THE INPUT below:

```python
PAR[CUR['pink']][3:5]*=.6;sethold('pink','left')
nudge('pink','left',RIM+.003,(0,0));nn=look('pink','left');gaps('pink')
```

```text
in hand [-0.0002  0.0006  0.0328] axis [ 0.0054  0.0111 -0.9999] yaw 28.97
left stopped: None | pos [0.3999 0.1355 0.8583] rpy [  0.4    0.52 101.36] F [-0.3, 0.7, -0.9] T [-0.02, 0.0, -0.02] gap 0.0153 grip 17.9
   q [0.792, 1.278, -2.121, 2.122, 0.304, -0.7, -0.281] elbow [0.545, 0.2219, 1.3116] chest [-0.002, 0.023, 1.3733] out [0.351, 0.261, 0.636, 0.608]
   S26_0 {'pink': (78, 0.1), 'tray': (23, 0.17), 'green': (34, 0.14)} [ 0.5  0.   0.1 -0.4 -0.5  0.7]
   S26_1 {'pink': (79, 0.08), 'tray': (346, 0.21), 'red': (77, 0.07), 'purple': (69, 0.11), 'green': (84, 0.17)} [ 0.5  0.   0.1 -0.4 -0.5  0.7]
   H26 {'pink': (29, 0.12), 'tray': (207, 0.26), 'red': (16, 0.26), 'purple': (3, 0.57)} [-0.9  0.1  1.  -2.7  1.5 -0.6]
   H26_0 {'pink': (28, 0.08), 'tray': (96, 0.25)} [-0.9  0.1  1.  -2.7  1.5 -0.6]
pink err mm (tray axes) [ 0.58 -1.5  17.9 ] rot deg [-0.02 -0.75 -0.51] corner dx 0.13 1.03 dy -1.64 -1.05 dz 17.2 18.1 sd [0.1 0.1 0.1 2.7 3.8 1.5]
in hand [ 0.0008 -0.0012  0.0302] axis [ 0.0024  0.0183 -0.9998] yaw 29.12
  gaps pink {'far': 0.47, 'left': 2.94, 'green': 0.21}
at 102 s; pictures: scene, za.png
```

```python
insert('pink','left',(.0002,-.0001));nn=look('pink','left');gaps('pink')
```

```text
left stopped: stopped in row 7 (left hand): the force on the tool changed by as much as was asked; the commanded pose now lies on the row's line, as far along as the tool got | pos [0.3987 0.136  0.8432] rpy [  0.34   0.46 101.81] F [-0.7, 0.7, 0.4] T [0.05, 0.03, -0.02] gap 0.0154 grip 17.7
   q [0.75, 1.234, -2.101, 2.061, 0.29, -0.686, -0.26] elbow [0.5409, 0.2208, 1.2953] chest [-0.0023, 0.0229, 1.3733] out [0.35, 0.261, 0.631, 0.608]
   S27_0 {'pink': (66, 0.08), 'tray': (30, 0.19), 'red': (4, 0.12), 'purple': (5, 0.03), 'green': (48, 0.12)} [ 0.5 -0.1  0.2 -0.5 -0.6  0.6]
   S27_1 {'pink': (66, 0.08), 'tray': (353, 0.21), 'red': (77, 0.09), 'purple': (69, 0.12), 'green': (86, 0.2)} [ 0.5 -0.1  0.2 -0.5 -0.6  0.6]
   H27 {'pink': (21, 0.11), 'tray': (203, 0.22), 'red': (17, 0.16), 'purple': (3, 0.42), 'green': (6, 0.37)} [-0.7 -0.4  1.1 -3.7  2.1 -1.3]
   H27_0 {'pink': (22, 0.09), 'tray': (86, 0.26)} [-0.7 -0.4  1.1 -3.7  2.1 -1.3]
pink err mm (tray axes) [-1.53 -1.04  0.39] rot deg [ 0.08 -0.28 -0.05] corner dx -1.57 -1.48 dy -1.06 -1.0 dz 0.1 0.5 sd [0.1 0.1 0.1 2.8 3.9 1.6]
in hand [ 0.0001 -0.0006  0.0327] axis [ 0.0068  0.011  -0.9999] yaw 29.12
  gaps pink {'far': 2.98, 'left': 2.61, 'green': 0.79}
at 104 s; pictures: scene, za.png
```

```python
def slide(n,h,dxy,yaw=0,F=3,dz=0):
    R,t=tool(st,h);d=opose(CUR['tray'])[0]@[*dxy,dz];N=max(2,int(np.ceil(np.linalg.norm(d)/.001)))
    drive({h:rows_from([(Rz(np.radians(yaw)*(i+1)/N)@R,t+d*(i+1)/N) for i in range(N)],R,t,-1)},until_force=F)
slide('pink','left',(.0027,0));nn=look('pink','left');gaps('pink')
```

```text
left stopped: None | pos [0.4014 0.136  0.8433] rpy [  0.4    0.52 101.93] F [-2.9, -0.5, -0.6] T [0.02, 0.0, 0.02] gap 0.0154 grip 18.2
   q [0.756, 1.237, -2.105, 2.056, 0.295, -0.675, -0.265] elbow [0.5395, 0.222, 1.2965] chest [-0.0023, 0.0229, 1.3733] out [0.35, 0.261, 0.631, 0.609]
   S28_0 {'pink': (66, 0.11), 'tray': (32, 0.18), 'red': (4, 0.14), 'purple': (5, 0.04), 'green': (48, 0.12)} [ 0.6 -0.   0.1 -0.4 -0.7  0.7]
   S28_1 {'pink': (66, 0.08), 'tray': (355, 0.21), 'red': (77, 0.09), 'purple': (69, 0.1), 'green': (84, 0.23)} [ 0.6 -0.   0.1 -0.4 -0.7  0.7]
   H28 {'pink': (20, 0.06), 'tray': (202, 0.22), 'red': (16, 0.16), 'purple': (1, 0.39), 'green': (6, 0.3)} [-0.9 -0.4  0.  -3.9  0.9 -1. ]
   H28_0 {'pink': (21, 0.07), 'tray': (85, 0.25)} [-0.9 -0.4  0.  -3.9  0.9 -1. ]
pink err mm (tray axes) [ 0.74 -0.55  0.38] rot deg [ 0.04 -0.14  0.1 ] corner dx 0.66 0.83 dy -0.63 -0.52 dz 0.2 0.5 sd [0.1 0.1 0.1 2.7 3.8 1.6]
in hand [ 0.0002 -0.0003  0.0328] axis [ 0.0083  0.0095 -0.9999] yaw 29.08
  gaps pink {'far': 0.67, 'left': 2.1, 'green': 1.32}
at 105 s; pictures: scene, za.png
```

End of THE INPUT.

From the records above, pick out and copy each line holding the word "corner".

pink err mm (tray axes) [ 0.58 -1.5  17.9 ] rot deg [-0.02 -0.75 -0.51] corner dx 0.13 1.03 dy -1.64 -1.05 dz 17.2 18.1 sd [0.1 0.1 0.1 2.7 3.8 1.5]
pink err mm (tray axes) [-1.53 -1.04  0.39] rot deg [ 0.08 -0.28 -0.05] corner dx -1.57 -1.48 dy -1.06 -1.0 dz 0.1 0.5 sd [0.1 0.1 0.1 2.8 3.9 1.6]
pink err mm (tray axes) [ 0.74 -0.55  0.38] rot deg [ 0.04 -0.14  0.1 ] corner dx 0.66 0.83 dy -0.63 -0.52 dz 0.2 0.5 sd [0.1 0.1 0.1 2.7 3.8 1.6]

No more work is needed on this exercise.